The decrease is likely related to spill-over damage from the U.S. housing and credit markets.

The United States buys approximately 80% of Mexico's exports, the source said. Hence investors will likely be watching release of U.S. retail sales numbers, expected this Friday.

Brazil's frequently traded 11% notes due 2040 were seen at 132.7, just off Tuesday's close.

Brazil's bonds continue to hold, but inflation concerns exist as Brazil's economy continues to quickly grow.

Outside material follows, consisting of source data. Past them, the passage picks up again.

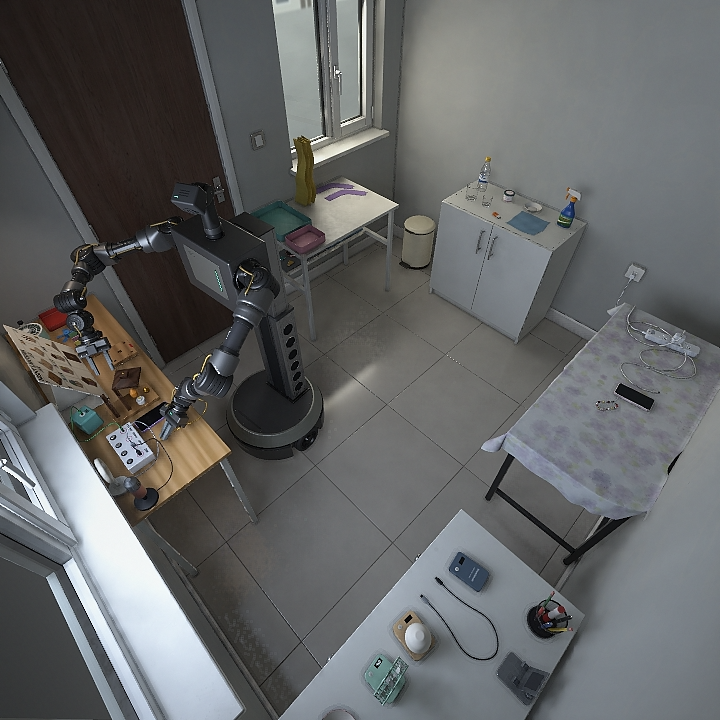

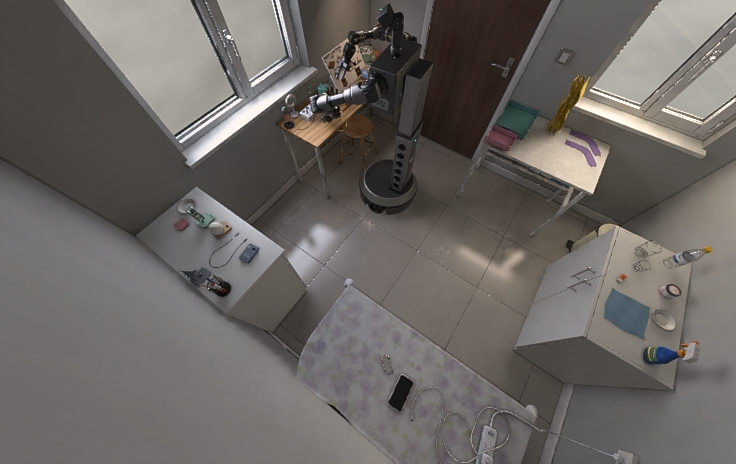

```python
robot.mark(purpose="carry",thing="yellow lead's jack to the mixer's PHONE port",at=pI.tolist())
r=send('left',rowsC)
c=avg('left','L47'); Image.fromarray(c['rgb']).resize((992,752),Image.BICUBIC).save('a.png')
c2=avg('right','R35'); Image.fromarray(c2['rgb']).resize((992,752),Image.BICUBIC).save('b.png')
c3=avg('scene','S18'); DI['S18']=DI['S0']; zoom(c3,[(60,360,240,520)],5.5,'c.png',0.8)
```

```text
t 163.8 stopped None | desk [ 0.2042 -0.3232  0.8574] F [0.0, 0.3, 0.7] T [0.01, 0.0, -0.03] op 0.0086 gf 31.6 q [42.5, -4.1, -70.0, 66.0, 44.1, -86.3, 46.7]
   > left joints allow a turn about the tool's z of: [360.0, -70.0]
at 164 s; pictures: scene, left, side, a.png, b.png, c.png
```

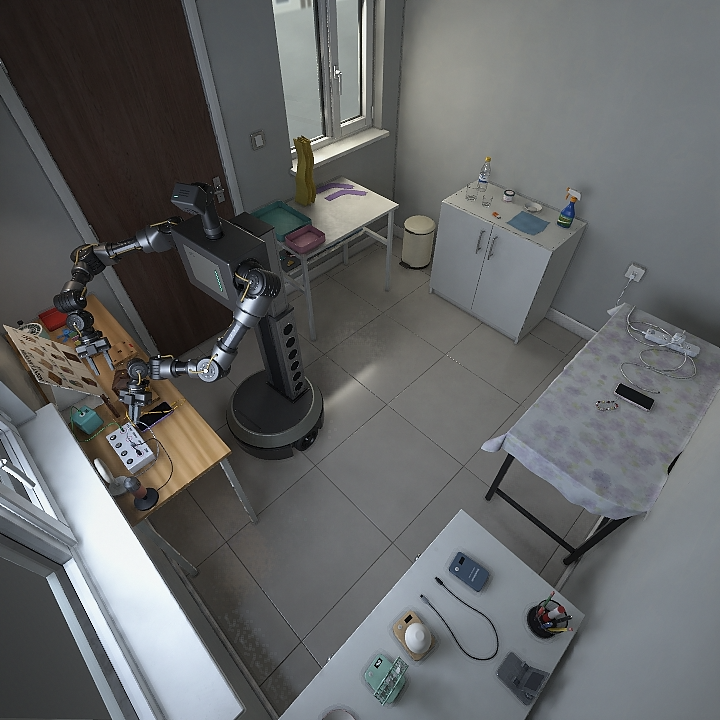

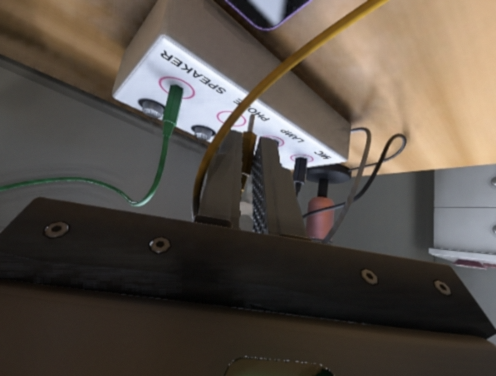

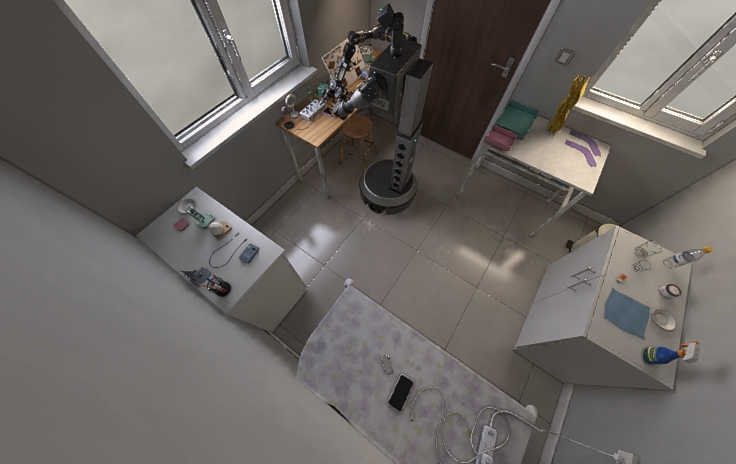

According to recently released figures, Brazil's economy grew 5.4% in second quarter as compared with the second quarter of 2006.

South Africa bonds weak, rand stronger

South Africa is facing possible trouble because of weaknesses in foreign direct investment, a market source said.

The trend has not yet been severe, but more negative headlines from the United States may start to weigh on South Africa.

Among the country's key sovereign, the R153 was seen around 9.34%, slightly improved from its close Tuesday at 9.36%. The long-term R157 edged better to 8.68% to 8.70%.

The rand itself gained to its highest point ever against the falling dollar. It was bid at 7.15 from its close at 7.16.

Asia holding steady

In Asian markets, including investment grade, the landscape has become more challenging over the months the world has faced the current credit crunch, according to a market source.

However, a market source considers some corporate issues to be solid.

AES China, China Fishery, and PT Berau Coal have been stand-outs, the source said.

In South Korea, computer chip manufacturer MagnaChip Semiconductor Ltd.'s 8% notes due 2014 were seen by a trader down 1 point at 62 bid, 64 offered. The company's 6 7/8% notes due 2011 were off ½ point at 77.5 bid, 79.5 offered.

Primary quiet after busy Tuesday

The primary market stayed quiet after a relatively - but only relatively - exciting day Tuesday.

Investors are still awaiting terms from Hong Long Holdings, which is looking to sell $100 million in senior notes with warrants attached. Guidance for the issue has been set at 12½%.

Ever present in the primary market is the volatility which managed to drop slightly on the day by 0.31 to end at 24.96.

"We'll wait for Friday," a trader said referring to the release of economic data such at U.S. retail sales and industrial production.